26 Good Things About Thyroid Cancer
Actually, there are more than 26
Being grateful it’s not terminal pancreatic cancer
Chemotherapy, as in “none required”
Doing things you’ve always wanted to do because any cancer diagnosis makes you want to live life more fully
Everyday is a blessing (everyday has always been a blessing, but it seems more true now)
Fancy thyroid scar
Gummy bears eaten at 10 am with running friends is OK on low-iodine diet. This alone is cause for celebration!
Hair loss from changes in Synthroid dose minimal and only noticeable to me
It’s easier not to sweat the small stuff now.
Jokes about thyroids open up whole new department in my sense of humor
Kangaroos rarely diagnosed with it
Low-iodine diet results in small amount of weight loss and much healthier eating habits, if only temporarily
MRIs I wouldn’t otherwise have had done rule out other diseases and bad stuff.
New appreciation for the thyroid’s contribution to bodily processes. Very underrated gland.
Opportunity to show my kids how to have faith and be brave through trials
People tell you they love you and show you they care when you get diagnosed, and it feels good to be loved.
Quality of life better now
Radioactive iodine treatment, which for me results in loss of taste for 4-5 weeks afterwards, makes me really appreciate food when the taste buds come back.
Sleeping through dinner perfectly acceptable when hypo for scans or treatment
This list
Undeniable presence of God throughout trials
Vegetables and fruit, allowed on the low-iodine diet, produce delightfully regular stools.
Writing responses to newly diagnosed patients on the thyroid cancer listserv; it feels so good to give back and help others the way others helped me after I was diagnosed.
Xylophone playing allowed—no, encouraged—while in isolation after RAI.
Yodeling also OK while in isolation. (For that matter, anything goes. Who’s going to tell you “no”? After all, you’re radioacive, dude.)
Zapper, bug (I’ve been told I am a bug zapper when I’m radioactive. I’ll have the opportunity to test this theory in 4 days.)

Everything on the timeline of my life has fallen onto one side or the other of my radioactive iodine treatment--sort of like BC and AD. Except it's BRAI and ARAI (Before Radioactive Iodine and After Radioactive Iodine). I can’t think of life as one continuum anymore—the same way I couldn’t fathom it as a continuum when I was about to give birth to both my boys. You know that things will be different afterwards (much more so with a new baby, but…), and you obsessively prepare to try and make the transition easier, but nothing you do really prepares you completely for the new life that waits on the other side of the date, whatever the date may be.
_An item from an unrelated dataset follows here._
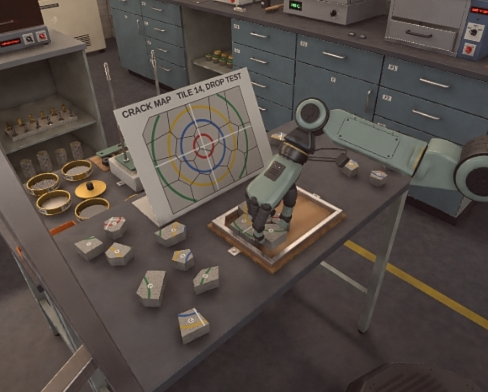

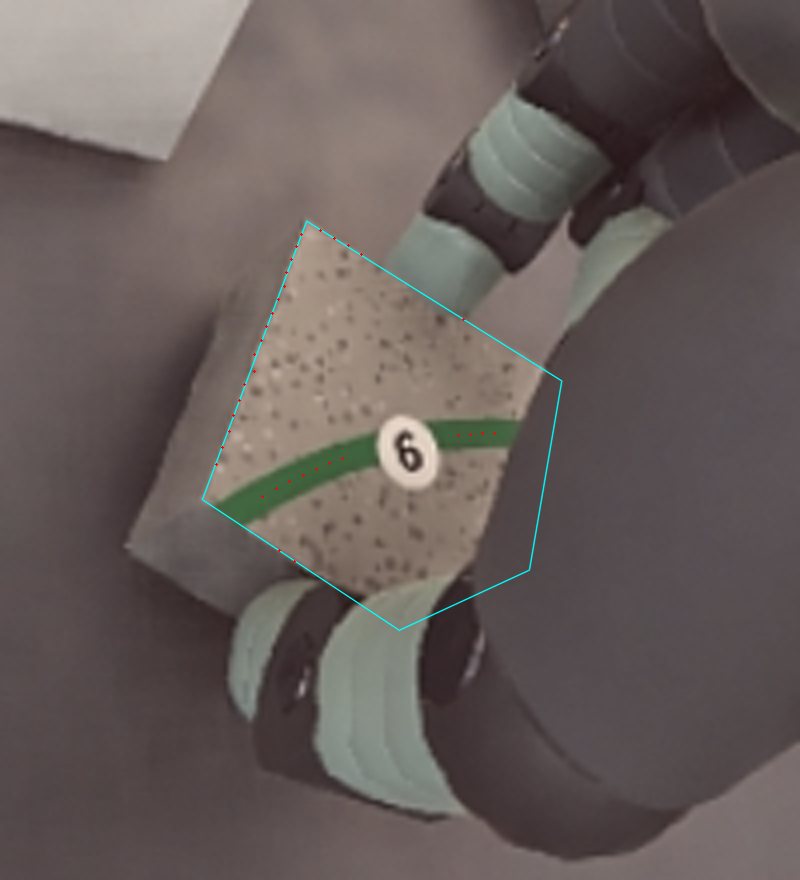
Will I have salivary gland damage? Will I lose my sense of taste again? Will I get teary eyes like I did last time? Will I feel nauseous—even a little queasy? Will I feel like I’m buzzing? Will I sleep a lot? (I didn’t sleep that much last time, but I was in a hospital room for 48 hours after the dose, and this time I’ll be at home in my cozy cocoon.) Will Jack have an easier time with accepting me back after I’m safe to be around? That was hard last year.

I do feel lucky to be going through this. though. My aunt lost her husband, Dale, to prostate cancer in TK, and I imagine that her life now feels to her like it was split into two parts on the day he died. There was Before Dale’s Death and now there’s After Dale’s Death. And there is no smoothing over or filling of the chasm that opened up on the day he went to Heaven.

One of the girls my sister and I run with every Saturday just had her best friend undergo brain surgery for a totally unexpected golfball-sized brain tumor the doctors found on an MRI. The gal is doing well but will need some additional treatment--radiation and/or chemo. Another reason I am lucky to have this.

That's what's so easy about dumb old thyroid cancer. It pales in comparison to what others are going through.

Saturday, May 30, 2009

Second Opinion on Pathology

Today I received the second opinion report in the mail. Here's what it says:

"After speaking with the patient who called my office about her case, I realized that the reason I received only ten blocks and no slides is because the slides had been lost during the process of closing of the initial hospital where the surgery was done and the only thing that remained were the blocks. I therefore had the blocks re-cut here in out laboratory and will indicate to you my opinion on those re-cut slides since the originals are no longer available.

She has what appears to be in the isthmus a cystic papillary carcinoma of usual type which measured 1 cm according to the original pathology report. She has in the right lobe, specimens "three" and "four," multiple foci of papillary microcarcinoma with associated positive lymph nodes with metastatic papillary carcinoma. I do not see extranodal extension. It is difficult for me to assess whether or not there is extraglandular extension by the papilllary carcinoma although in some sections, tumor nodules come very close to an inked cauterized surgical margin. What I do note in several of the blocks from the right lobe are numerous intraglandular psammoma bodies in lymphatics. This correlates well with the fact that she has lymph node metastases.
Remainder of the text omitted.